Quand le Conseil constitutionnel autorisait de voter avec des récépissés

Il faut rappeler que cette propension du juge constitutionnel à s’arroger de superpouvoirs ne date pas d’aujourd’hui. Depuis quelques années, en effet, la haute juridiction a pris des décisions qui n’ont pas manqué de heurter les certitudes de bien des experts sénégalais du droit.
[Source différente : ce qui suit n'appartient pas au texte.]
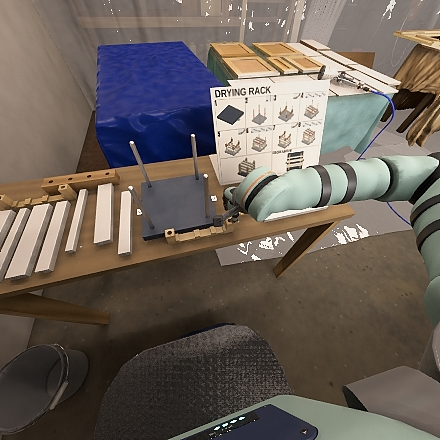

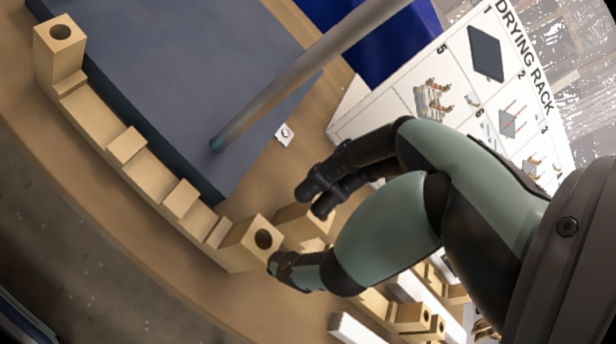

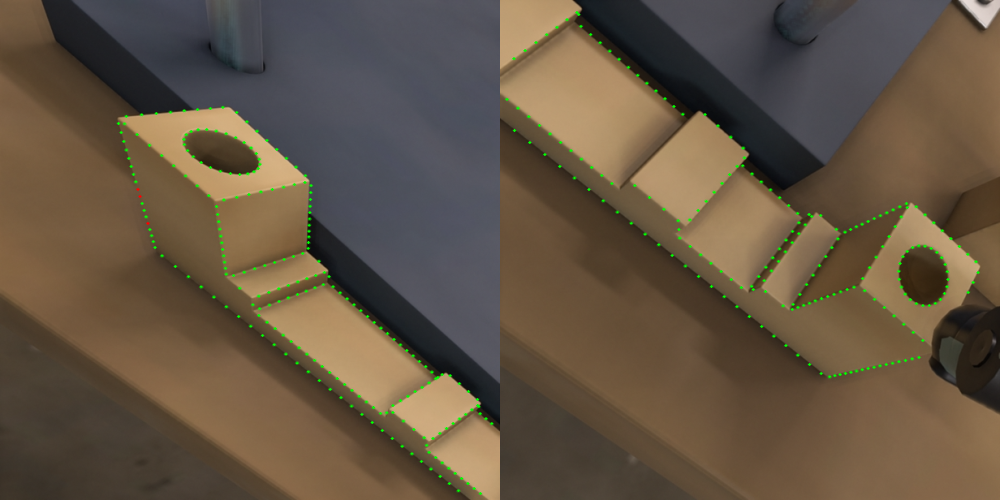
D’abord, en 2016, avec son fameux avis-décision, il avait refusé à un président de la République de pouvoir procéder à la réduction de son mandat. Dans la foulée, en 2017, lors des Législatives chaotiques, il s’était permis de donner à des Sénégalais la possibilité de voter avec des récépissés délivrés par l’Administration, au moment où la loi exigeait une carte nationale d’électeur. Plus récemment, alors que tous les observateurs neutres considéraient que la violation, par Yewwi Askan Wi, de la parité devait être sanctionnée par l’irrecevabilité, les sages, omnipotents, avaient, eux, estimé que les amis de Déthié Fall pouvaient corriger leurs manquements.